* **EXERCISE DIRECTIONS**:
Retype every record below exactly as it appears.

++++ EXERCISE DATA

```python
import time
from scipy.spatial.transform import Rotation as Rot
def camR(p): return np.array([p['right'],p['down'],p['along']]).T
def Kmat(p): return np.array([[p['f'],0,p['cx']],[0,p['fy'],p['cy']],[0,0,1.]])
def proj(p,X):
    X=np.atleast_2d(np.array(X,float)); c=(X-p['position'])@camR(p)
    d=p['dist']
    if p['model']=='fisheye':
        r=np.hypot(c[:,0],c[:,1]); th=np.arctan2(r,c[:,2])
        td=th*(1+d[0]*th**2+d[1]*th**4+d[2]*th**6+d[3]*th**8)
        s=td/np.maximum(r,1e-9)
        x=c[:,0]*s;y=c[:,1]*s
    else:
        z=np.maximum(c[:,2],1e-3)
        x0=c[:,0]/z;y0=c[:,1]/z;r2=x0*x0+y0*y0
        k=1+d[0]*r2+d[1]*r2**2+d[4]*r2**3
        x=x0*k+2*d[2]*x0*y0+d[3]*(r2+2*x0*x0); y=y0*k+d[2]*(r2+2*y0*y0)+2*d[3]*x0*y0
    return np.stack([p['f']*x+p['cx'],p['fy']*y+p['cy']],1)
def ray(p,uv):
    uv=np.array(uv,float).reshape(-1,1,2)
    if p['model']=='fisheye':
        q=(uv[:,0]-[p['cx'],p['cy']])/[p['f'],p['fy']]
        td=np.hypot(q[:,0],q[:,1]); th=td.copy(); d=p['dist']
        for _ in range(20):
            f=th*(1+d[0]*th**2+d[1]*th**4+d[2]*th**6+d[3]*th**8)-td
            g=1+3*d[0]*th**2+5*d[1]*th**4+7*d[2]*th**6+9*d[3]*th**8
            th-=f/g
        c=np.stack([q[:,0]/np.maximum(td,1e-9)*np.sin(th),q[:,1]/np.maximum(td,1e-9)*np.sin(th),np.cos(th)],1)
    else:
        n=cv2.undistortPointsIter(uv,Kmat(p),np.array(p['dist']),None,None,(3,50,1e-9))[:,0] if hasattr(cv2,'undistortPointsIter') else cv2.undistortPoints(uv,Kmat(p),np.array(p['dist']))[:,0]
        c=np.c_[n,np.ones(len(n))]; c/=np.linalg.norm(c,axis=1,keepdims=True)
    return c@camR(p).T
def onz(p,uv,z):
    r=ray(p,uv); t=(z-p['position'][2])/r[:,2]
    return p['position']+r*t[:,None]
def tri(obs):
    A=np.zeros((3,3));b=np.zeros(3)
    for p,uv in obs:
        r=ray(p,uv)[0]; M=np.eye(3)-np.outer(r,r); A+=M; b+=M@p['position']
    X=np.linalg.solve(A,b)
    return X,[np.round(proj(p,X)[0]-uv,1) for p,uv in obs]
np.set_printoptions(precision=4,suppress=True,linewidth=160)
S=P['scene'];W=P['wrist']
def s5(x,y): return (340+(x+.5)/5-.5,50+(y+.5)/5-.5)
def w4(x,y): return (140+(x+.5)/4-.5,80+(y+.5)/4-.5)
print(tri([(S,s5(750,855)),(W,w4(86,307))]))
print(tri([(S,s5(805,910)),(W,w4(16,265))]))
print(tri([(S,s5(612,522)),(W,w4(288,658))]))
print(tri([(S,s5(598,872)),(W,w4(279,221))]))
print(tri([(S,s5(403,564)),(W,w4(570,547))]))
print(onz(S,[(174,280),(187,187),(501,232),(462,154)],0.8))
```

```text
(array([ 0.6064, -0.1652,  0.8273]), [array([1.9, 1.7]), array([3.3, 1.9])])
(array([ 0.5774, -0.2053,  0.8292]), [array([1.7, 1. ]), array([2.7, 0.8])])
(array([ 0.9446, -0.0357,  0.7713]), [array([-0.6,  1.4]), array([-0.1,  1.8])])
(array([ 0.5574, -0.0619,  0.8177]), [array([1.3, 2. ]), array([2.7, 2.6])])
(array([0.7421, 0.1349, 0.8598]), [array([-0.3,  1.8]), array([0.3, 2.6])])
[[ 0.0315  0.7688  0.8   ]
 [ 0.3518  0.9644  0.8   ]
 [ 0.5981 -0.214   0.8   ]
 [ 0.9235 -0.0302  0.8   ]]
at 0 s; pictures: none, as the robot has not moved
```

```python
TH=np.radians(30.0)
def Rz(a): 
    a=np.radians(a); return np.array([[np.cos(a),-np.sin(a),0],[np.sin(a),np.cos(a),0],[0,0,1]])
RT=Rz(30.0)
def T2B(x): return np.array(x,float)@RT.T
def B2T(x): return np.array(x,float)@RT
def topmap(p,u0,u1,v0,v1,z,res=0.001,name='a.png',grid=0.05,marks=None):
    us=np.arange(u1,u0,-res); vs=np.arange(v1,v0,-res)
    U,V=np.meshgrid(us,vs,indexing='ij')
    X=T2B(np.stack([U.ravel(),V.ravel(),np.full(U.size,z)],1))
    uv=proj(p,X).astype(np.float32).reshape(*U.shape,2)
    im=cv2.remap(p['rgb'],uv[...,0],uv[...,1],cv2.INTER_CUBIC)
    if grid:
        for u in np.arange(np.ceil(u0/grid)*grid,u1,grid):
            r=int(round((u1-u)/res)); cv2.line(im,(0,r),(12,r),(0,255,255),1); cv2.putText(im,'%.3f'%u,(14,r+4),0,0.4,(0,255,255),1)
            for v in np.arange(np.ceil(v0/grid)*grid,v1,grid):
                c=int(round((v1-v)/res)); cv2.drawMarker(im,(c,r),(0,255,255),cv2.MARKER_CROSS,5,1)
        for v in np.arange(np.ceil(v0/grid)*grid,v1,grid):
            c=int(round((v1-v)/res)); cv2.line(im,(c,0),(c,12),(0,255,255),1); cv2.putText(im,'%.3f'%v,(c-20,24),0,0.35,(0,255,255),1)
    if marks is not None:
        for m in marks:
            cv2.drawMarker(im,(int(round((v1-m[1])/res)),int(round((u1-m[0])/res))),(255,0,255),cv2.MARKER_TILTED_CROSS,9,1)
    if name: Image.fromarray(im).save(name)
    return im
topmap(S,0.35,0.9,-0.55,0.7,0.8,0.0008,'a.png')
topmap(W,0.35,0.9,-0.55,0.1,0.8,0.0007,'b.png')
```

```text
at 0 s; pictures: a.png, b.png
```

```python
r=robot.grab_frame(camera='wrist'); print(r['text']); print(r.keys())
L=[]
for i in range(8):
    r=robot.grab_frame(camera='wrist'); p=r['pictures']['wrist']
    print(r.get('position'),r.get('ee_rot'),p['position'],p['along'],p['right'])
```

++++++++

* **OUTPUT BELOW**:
```python
import time
from scipy.spatial.transform import Rotation as Rot
def camR(p): return np.array([p['right'],p['down'],p['along']]).T
def Kmat(p): return np.array([[p['f'],0,p['cx']],[0,p['fy'],p['cy']],[0,0,1.]])
def proj(p,X):
    X=np.atleast_2d(np.array(X,float)); c=(X-p['position'])@camR(p)
    d=p['dist']
    if p['model']=='fisheye':
        r=np.hypot(c[:,0],c[:,1]); th=np.arctan2(r,c[:,2])
        td=th*(1+d[0]*th**2+d[1]*th**4+d[2]*th**6+d[3]*th**8)
        s=td/np.maximum(r,1e-9)
        x=c[:,0]*s;y=c[:,1]*s
    else:
        z=np.maximum(c[:,2],1e-3)
        x0=c[:,0]/z;y0=c[:,1]/z;r2=x0*x0+y0*y0
        k=1+d[0]*r2+d[1]*r2**2+d[4]*r2**3
        x=x0*k+2*d[2]*x0*y0+d[3]*(r2+2*x0*x0); y=y0*k+d[2]*(r2+2*y0*y0)+2*d[3]*x0*y0
    return np.stack([p['f']*x+p['cx'],p['fy']*y+p['cy']],1)
def ray(p,uv):
    uv=np.array(uv,float).reshape(-1,1,2)
    if p['model']=='fisheye':
        q=(uv[:,0]-[p['cx'],p['cy']])/[p['f'],p['fy']]
        td=np.hypot(q[:,0],q[:,1]); th=td.copy(); d=p['dist']
        for _ in range(20):
            f=th*(1+d[0]*th**2+d[1]*th**4+d[2]*th**6+d[3]*th**8)-td
            g=1+3*d[0]*th**2+5*d[1]*th**4+7*d[2]*th**6+9*d[3]*th**8
            th-=f/g
        c=np.stack([q[:,0]/np.maximum(td,1e-9)*np.sin(th),q[:,1]/np.maximum(td,1e-9)*np.sin(th),np.cos(th)],1)
    else:
        n=cv2.undistortPointsIter(uv,Kmat(p),np.array(p['dist']),None,None,(3,50,1e-9))[:,0] if hasattr(cv2,'undistortPointsIter') else cv2.undistortPoints(uv,Kmat(p),np.array(p['dist']))[:,0]
        c=np.c_[n,np.ones(len(n))]; c/=np.linalg.norm(c,axis=1,keepdims=True)
    return c@camR(p).T
def onz(p,uv,z):
    r=ray(p,uv); t=(z-p['position'][2])/r[:,2]
    return p['position']+r*t[:,None]
def tri(obs):
    A=np.zeros((3,3));b=np.zeros(3)
    for p,uv in obs:
        r=ray(p,uv)[0]; M=np.eye(3)-np.outer(r,r); A+=M; b+=M@p['position']
    X=np.linalg.solve(A,b)
    return X,[np.round(proj(p,X)[0]-uv,1) for p,uv in obs]
np.set_printoptions(precision=4,suppress=True,linewidth=160)
S=P['scene'];W=P['wrist']
def s5(x,y): return (340+(x+.5)/5-.5,50+(y+.5)/5-.5)
def w4(x,y): return (140+(x+.5)/4-.5,80+(y+.5)/4-.5)
print(tri([(S,s5(750,855)),(W,w4(86,307))]))
print(tri([(S,s5(805,910)),(W,w4(16,265))]))
print(tri([(S,s5(612,522)),(W,w4(288,658))]))
print(tri([(S,s5(598,872)),(W,w4(279,221))]))
print(tri([(S,s5(403,564)),(W,w4(570,547))]))
print(onz(S,[(174,280),(187,187),(501,232),(462,154)],0.8))
```

```text
(array([ 0.6064, -0.1652,  0.8273]), [array([1.9, 1.7]), array([3.3, 1.9])])
(array([ 0.5774, -0.2053,  0.8292]), [array([1.7, 1. ]), array([2.7, 0.8])])
(array([ 0.9446, -0.0357,  0.7713]), [array([-0.6,  1.4]), array([-0.1,  1.8])])
(array([ 0.5574, -0.0619,  0.8177]), [array([1.3, 2. ]), array([2.7, 2.6])])
(array([0.7421, 0.1349, 0.8598]), [array([-0.3,  1.8]), array([0.3, 2.6])])
[[ 0.0315  0.7688  0.8   ]
 [ 0.3518  0.9644  0.8   ]
 [ 0.5981 -0.214   0.8   ]
 [ 0.9235 -0.0302  0.8   ]]
at 0 s; pictures: none, as the robot has not moved
```

```python
TH=np.radians(30.0)
def Rz(a): 
    a=np.radians(a); return np.array([[np.cos(a),-np.sin(a),0],[np.sin(a),np.cos(a),0],[0,0,1]])
RT=Rz(30.0)
def T2B(x): return np.array(x,float)@RT.T
def B2T(x): return np.array(x,float)@RT
def topmap(p,u0,u1,v0,v1,z,res=0.001,name='a.png',grid=0.05,marks=None):
    us=np.arange(u1,u0,-res); vs=np.arange(v1,v0,-res)
    U,V=np.meshgrid(us,vs,indexing='ij')
    X=T2B(np.stack([U.ravel(),V.ravel(),np.full(U.size,z)],1))
    uv=proj(p,X).astype(np.float32).reshape(*U.shape,2)
    im=cv2.remap(p['rgb'],uv[...,0],uv[...,1],cv2.INTER_CUBIC)
    if grid:
        for u in np.arange(np.ceil(u0/grid)*grid,u1,grid):
            r=int(round((u1-u)/res)); cv2.line(im,(0,r),(12,r),(0,255,255),1); cv2.putText(im,'%.3f'%u,(14,r+4),0,0.4,(0,255,255),1)
            for v in np.arange(np.ceil(v0/grid)*grid,v1,grid):
                c=int(round((v1-v)/res)); cv2.drawMarker(im,(c,r),(0,255,255),cv2.MARKER_CROSS,5,1)
        for v in np.arange(np.ceil(v0/grid)*grid,v1,grid):
            c=int(round((v1-v)/res)); cv2.line(im,(c,0),(c,12),(0,255,255),1); cv2.putText(im,'%.3f'%v,(c-20,24),0,0.35,(0,255,255),1)
    if marks is not None:
        for m in marks:
            cv2.drawMarker(im,(int(round((v1-m[1])/res)),int(round((u1-m[0])/res))),(255,0,255),cv2.MARKER_TILTED_CROSS,9,1)
    if name: Image.fromarray(im).save(name)
    return im
topmap(S,0.35,0.9,-0.55,0.7,0.8,0.0008,'a.png')
topmap(W,0.35,0.9,-0.55,0.1,0.8,0.0007,'b.png')
```

```text
at 0 s; pictures: a.png, b.png
```

```python
r=robot.grab_frame(camera='wrist'); print(r['text']); print(r.keys())
L=[]
for i in range(8):
    r=robot.grab_frame(camera='wrist'); p=r['pictures']['wrist']
    print(r.get('position'),r.get('ee_rot'),p['position'],p['along'],p['right'])
```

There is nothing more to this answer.